While research on the role of the street in urban environments has highlighted diverse topics such as comfort, inclusivity and social interactions, it has yet to properly engage with the role embodied and applied culture plays in the creation of diverse experiences. This study explores the relationship between the fixed fabric of an urban fragment, the fluid negotiation of street space by an established migrant community and their cultural requirements and the resulting hybrid spaces that emerge.

Focusing on the La Chapelle neighbourhood in Paris that has been home to a displaced Sri Lankan Tamil population since the 1980’s we explore the contribution and adaption of cultural heritage(s) to the western street. This layering of culture has a role in the diversity of the third space of the street and we argue that ‘super-diverse’ neighbourhoods provide more resilience as they are formed by processes of negotiation and amalgamation over time.

The UmArts Displacement and Hospitality working group brings together researchers from different disciplines exploring the relationships between host and guest in relation to migration and displacement in the north of Sweden.  Several researchers across UmArts are investigating the urgent relations of hospitality and care involved in moving between countries and cities, from the physical process of moving a house, to rethinking Swedish Building standards, and the challenges of addressing issues of migration and the right to work.
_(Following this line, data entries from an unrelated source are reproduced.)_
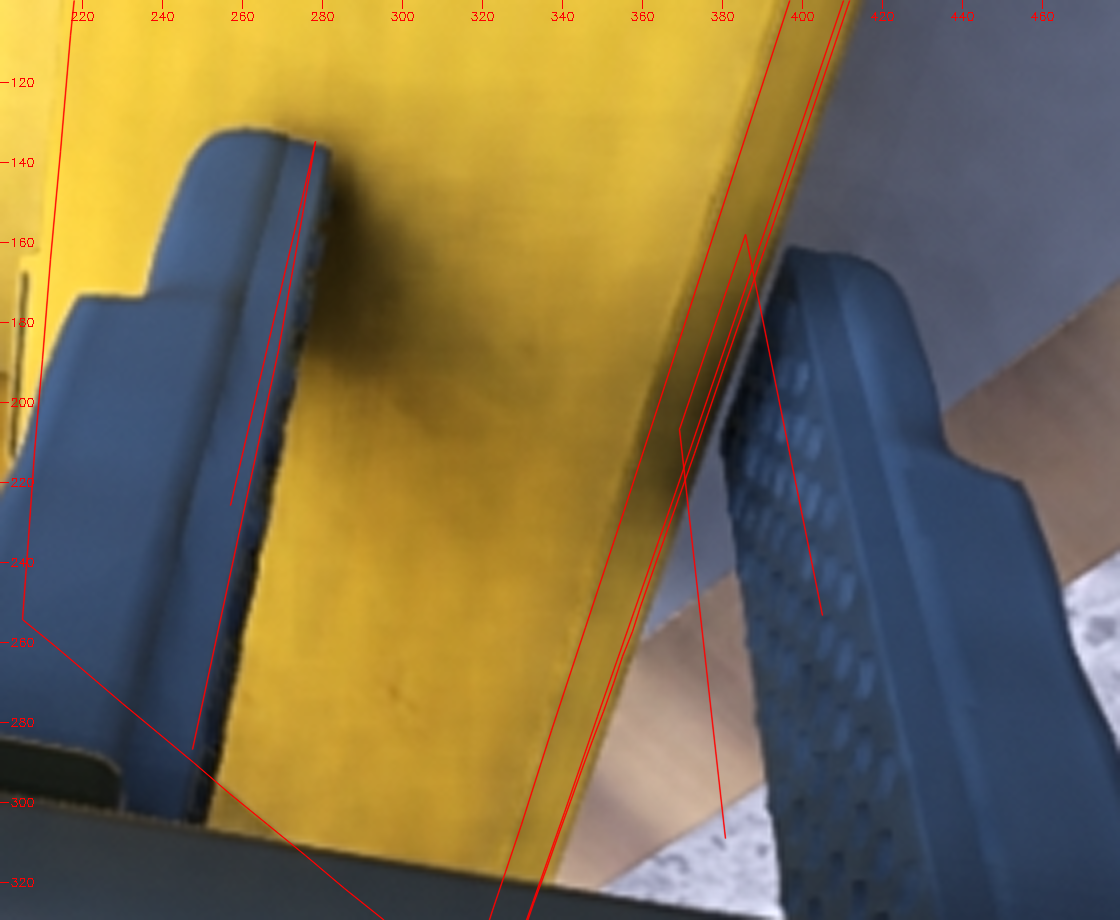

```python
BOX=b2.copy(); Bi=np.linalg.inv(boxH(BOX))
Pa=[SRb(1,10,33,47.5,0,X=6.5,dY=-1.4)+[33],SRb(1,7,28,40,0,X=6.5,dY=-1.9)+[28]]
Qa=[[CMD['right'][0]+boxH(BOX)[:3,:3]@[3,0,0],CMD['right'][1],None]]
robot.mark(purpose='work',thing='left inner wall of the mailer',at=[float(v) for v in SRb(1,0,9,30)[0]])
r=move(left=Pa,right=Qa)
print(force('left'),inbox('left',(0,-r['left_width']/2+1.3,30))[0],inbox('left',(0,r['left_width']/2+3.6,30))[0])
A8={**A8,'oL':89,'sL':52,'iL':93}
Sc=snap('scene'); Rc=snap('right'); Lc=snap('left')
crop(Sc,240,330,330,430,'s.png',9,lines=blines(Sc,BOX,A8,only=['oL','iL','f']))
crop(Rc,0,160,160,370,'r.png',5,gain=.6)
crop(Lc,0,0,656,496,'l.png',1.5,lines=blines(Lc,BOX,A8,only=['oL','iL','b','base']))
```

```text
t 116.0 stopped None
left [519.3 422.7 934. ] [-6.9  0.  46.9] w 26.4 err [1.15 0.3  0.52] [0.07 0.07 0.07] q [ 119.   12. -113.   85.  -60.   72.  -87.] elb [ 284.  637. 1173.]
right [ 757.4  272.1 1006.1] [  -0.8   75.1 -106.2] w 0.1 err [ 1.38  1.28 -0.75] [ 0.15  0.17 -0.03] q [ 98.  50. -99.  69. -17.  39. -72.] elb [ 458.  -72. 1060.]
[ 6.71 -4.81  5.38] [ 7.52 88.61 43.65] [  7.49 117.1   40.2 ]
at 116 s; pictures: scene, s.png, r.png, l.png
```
In 2022 the ‘Moving North’ project was awarded a New European Bauhaus / ArkDes Vision I Norr fund for developing proposals to increase social integration in the city by exploring forms of reciprocity between migrants, refugees and host communities.  Moving North was a cross-sectoral team consisting of an artist, a curator, architects, a cultural geographer, architecture students and the organization Hej Framling. Based on a strong foothold in northern Sweden and with experience of both collaboration and participant-based methods in places with increased migration and relocation, Moving North critically explored how different placemaking processes can promote social participation and social sustainability. Their findings are recorded in the short film ‘Folketstad: A city of many parts’ 17:40 which address the challenges of restrictive migration and labour laws on people’s well-being at a time when the North is rapidly expanding and recruiting a new workforce.

The Moving North group presented their research at the Transformations 22 Conference ‘Artistic Research in a Time of Change’ at Vetenskapens hus, Luleå University of Technology, 17-18 November 2022; and at the European Conference in Umeå, February 2023.